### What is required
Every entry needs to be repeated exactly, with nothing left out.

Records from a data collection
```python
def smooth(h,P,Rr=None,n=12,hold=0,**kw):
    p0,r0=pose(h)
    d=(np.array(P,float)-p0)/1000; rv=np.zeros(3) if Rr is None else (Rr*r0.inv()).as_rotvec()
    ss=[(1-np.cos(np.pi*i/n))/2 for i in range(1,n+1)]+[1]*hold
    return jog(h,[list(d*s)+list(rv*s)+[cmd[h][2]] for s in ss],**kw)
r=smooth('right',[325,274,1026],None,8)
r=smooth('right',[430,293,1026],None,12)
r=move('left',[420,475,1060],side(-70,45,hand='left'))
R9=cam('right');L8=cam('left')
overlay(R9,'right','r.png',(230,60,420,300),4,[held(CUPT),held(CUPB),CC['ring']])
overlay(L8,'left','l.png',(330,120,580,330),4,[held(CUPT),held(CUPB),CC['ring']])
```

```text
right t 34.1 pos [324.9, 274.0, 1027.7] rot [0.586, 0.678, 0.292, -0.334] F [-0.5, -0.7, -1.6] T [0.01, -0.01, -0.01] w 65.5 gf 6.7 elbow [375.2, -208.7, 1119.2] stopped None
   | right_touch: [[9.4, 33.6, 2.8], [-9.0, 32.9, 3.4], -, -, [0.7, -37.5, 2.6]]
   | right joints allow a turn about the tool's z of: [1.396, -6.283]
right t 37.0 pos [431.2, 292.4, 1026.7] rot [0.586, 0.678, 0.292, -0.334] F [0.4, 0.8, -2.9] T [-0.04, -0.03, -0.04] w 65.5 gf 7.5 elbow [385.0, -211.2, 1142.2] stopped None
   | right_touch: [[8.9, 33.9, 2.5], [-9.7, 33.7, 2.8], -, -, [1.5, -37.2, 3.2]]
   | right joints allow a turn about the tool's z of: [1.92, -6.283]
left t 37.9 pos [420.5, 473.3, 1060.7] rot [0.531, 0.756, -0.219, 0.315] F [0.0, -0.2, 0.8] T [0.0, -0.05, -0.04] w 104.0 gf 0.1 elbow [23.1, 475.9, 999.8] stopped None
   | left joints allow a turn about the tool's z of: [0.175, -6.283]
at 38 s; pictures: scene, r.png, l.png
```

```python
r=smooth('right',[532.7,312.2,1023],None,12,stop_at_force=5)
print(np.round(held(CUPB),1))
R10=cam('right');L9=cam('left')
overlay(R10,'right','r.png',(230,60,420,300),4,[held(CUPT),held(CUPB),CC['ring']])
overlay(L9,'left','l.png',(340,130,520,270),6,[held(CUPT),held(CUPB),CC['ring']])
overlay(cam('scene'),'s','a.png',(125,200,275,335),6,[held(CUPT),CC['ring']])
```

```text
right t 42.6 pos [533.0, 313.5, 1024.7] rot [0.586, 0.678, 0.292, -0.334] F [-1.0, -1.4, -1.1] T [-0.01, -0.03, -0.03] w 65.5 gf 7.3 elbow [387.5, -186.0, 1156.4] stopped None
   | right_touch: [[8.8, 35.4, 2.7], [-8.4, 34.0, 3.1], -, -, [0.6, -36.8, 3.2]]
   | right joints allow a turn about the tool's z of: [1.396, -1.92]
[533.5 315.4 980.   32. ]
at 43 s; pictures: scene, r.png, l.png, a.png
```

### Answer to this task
```python
def smooth(h,P,Rr=None,n=12,hold=0,**kw):
    p0,r0=pose(h)
    d=(np.array(P,float)-p0)/1000; rv=np.zeros(3) if Rr is None else (Rr*r0.inv()).as_rotvec()
    ss=[(1-np.cos(np.pi*i/n))/2 for i in range(1,n+1)]+[1]*hold
    return jog(h,[list(d*s)+list(rv*s)+[cmd[h][2]] for s in ss],**kw)
r=smooth('right',[325,274,1026],None,8)
r=smooth('right',[430,293,1026],None,12)
r=move('left',[420,475,1060],side(-70,45,hand='left'))
R9=cam('right');L8=cam('left')
overlay(R9,'right','r.png',(230,60,420,300),4,[held(CUPT),held(CUPB),CC['ring']])
overlay(L8,'left','l.png',(330,120,580,330),4,[held(CUPT),held(CUPB),CC['ring']])
```

```text
right t 34.1 pos [324.9, 274.0, 1027.7] rot [0.586, 0.678, 0.292, -0.334] F [-0.5, -0.7, -1.6] T [0.01, -0.01, -0.01] w 65.5 gf 6.7 elbow [375.2, -208.7, 1119.2] stopped None
   | right_touch: [[9.4, 33.6, 2.8], [-9.0, 32.9, 3.4], -, -, [0.7, -37.5, 2.6]]
   | right joints allow a turn about the tool's z of: [1.396, -6.283]
right t 37.0 pos [431.2, 292.4, 1026.7] rot [0.586, 0.678, 0.292, -0.334] F [0.4, 0.8, -2.9] T [-0.04, -0.03, -0.04] w 65.5 gf 7.5 elbow [385.0, -211.2, 1142.2] stopped None
   | right_touch: [[8.9, 33.9, 2.5], [-9.7, 33.7, 2.8], -, -, [1.5, -37.2, 3.2]]
   | right joints allow a turn about the tool's z of: [1.92, -6.283]
left t 37.9 pos [420.5, 473.3, 1060.7] rot [0.531, 0.756, -0.219, 0.315] F [0.0, -0.2, 0.8] T [0.0, -0.05, -0.04] w 104.0 gf 0.1 elbow [23.1, 475.9, 999.8] stopped None
   | left joints allow a turn about the tool's z of: [0.175, -6.283]
at 38 s; pictures: scene, r.png, l.png
```

```python
r=smooth('right',[532.7,312.2,1023],None,12,stop_at_force=5)
print(np.round(held(CUPB),1))
R10=cam('right');L9=cam('left')
overlay(R10,'right','r.png',(230,60,420,300),4,[held(CUPT),held(CUPB),CC['ring']])
overlay(L9,'left','l.png',(340,130,520,270),6,[held(CUPT),held(CUPB),CC['ring']])
overlay(cam('scene'),'s','a.png',(125,200,275,335),6,[held(CUPT),CC['ring']])
```

```text
right t 42.6 pos [533.0, 313.5, 1024.7] rot [0.586, 0.678, 0.292, -0.334] F [-1.0, -1.4, -1.1] T [-0.01, -0.03, -0.03] w 65.5 gf 7.3 elbow [387.5, -186.0, 1156.4] stopped None
   | right_touch: [[8.8, 35.4, 2.7], [-8.4, 34.0, 3.1], -, -, [0.6, -36.8, 3.2]]
   | right joints allow a turn about the tool's z of: [1.396, -1.92]
[533.5 315.4 980.   32. ]
at 43 s; pictures: scene, r.png, l.png, a.png
```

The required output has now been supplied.